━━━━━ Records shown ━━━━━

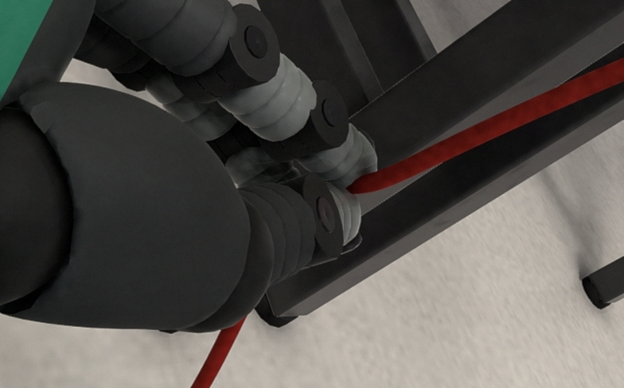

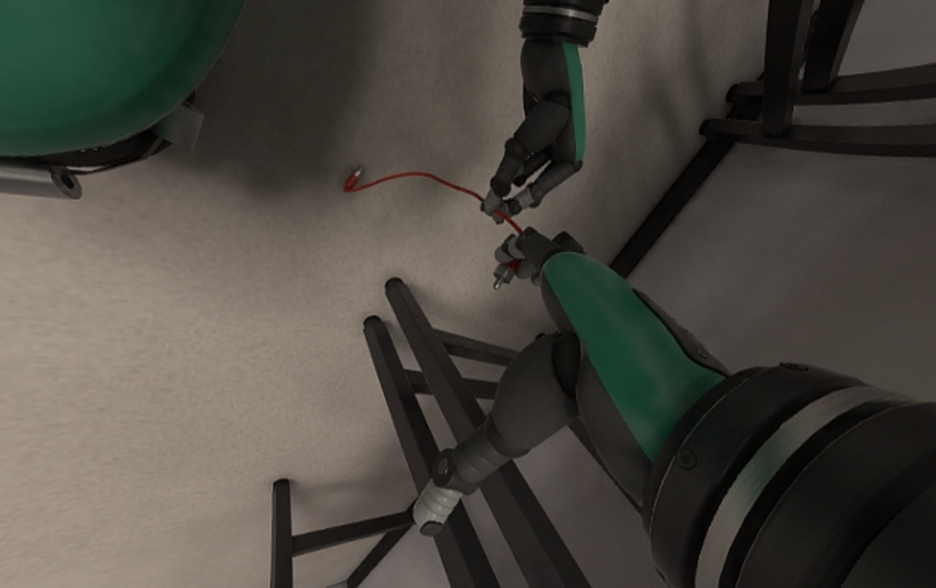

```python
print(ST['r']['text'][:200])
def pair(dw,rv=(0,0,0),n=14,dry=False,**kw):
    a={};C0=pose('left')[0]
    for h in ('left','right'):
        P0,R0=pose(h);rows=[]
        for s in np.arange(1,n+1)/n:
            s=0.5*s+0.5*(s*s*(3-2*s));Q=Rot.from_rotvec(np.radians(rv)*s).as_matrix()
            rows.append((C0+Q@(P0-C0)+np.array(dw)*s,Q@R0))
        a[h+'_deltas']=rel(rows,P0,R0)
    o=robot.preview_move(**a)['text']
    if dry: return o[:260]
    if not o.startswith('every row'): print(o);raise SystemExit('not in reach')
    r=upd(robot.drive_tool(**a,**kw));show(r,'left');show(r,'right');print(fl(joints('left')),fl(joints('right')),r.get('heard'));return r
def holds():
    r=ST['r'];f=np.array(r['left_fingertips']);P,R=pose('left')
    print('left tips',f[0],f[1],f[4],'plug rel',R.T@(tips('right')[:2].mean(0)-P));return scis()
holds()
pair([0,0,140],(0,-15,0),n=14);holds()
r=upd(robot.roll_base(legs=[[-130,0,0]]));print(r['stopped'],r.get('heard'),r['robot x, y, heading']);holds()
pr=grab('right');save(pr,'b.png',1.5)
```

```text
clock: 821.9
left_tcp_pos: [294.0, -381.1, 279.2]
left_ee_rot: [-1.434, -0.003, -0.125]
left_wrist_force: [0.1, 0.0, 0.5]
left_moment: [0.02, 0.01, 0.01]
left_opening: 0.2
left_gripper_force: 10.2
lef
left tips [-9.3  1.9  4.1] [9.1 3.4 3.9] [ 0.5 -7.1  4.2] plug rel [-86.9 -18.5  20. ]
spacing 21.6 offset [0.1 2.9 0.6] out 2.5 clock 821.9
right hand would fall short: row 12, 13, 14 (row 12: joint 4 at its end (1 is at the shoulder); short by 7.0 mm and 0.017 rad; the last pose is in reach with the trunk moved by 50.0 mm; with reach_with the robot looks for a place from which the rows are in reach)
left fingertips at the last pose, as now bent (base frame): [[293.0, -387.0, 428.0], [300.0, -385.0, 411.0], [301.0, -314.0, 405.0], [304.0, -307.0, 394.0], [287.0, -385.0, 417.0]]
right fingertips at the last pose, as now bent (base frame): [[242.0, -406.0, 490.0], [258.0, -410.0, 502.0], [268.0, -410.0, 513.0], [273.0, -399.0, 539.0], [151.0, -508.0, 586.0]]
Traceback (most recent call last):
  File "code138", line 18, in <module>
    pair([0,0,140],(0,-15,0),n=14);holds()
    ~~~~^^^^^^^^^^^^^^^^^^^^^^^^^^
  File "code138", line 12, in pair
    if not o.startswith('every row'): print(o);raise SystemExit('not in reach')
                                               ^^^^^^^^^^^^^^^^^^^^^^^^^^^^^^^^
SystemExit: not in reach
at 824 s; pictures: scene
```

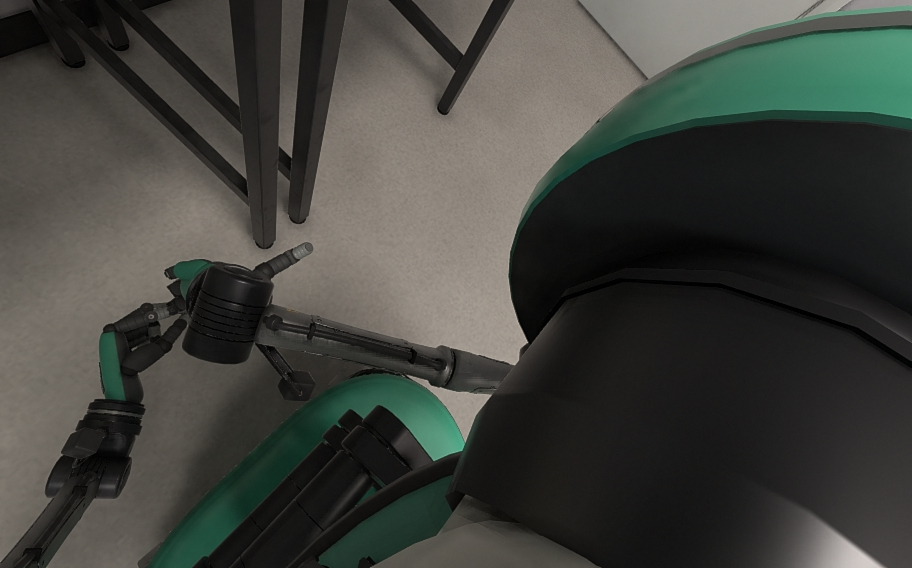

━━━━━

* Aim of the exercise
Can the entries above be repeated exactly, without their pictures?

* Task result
```python
print(ST['r']['text'][:200])
def pair(dw,rv=(0,0,0),n=14,dry=False,**kw):
    a={};C0=pose('left')[0]
    for h in ('left','right'):
        P0,R0=pose(h);rows=[]
        for s in np.arange(1,n+1)/n:
            s=0.5*s+0.5*(s*s*(3-2*s));Q=Rot.from_rotvec(np.radians(rv)*s).as_matrix()
            rows.append((C0+Q@(P0-C0)+np.array(dw)*s,Q@R0))
        a[h+'_deltas']=rel(rows,P0,R0)
    o=robot.preview_move(**a)['text']
    if dry: return o[:260]
    if not o.startswith('every row'): print(o);raise SystemExit('not in reach')
    r=upd(robot.drive_tool(**a,**kw));show(r,'left');show(r,'right');print(fl(joints('left')),fl(joints('right')),r.get('heard'));return r
def holds():
    r=ST['r'];f=np.array(r['left_fingertips']);P,R=pose('left')
    print('left tips',f[0],f[1],f[4],'plug rel',R.T@(tips('right')[:2].mean(0)-P));return scis()
holds()
pair([0,0,140],(0,-15,0),n=14);holds()
r=upd(robot.roll_base(legs=[[-130,0,0]]));print(r['stopped'],r.get('heard'),r['robot x, y, heading']);holds()
pr=grab('right');save(pr,'b.png',1.5)
```

```text
clock: 821.9
left_tcp_pos: [294.0, -381.1, 279.2]
left_ee_rot: [-1.434, -0.003, -0.125]
left_wrist_force: [0.1, 0.0, 0.5]
left_moment: [0.02, 0.01, 0.01]
left_opening: 0.2
left_gripper_force: 10.2
lef
left tips [-9.3  1.9  4.1] [9.1 3.4 3.9] [ 0.5 -7.1  4.2] plug rel [-86.9 -18.5  20. ]
spacing 21.6 offset [0.1 2.9 0.6] out 2.5 clock 821.9
right hand would fall short: row 12, 13, 14 (row 12: joint 4 at its end (1 is at the shoulder); short by 7.0 mm and 0.017 rad; the last pose is in reach with the trunk moved by 50.0 mm; with reach_with the robot looks for a place from which the rows are in reach)
left fingertips at the last pose, as now bent (base frame): [[293.0, -387.0, 428.0], [300.0, -385.0, 411.0], [301.0, -314.0, 405.0], [304.0, -307.0, 394.0], [287.0, -385.0, 417.0]]
right fingertips at the last pose, as now bent (base frame): [[242.0, -406.0, 490.0], [258.0, -410.0, 502.0], [268.0, -410.0, 513.0], [273.0, -399.0, 539.0], [151.0, -508.0, 586.0]]
Traceback (most recent call last):
  File "code138", line 18, in <module>
    pair([0,0,140],(0,-15,0),n=14);holds()
    ~~~~^^^^^^^^^^^^^^^^^^^^^^^^^^
  File "code138", line 12, in pair
    if not o.startswith('every row'): print(o);raise SystemExit('not in reach')
                                               ^^^^^^^^^^^^^^^^^^^^^^^^^^^^^^^^
SystemExit: not in reach
at 824 s; pictures: scene
```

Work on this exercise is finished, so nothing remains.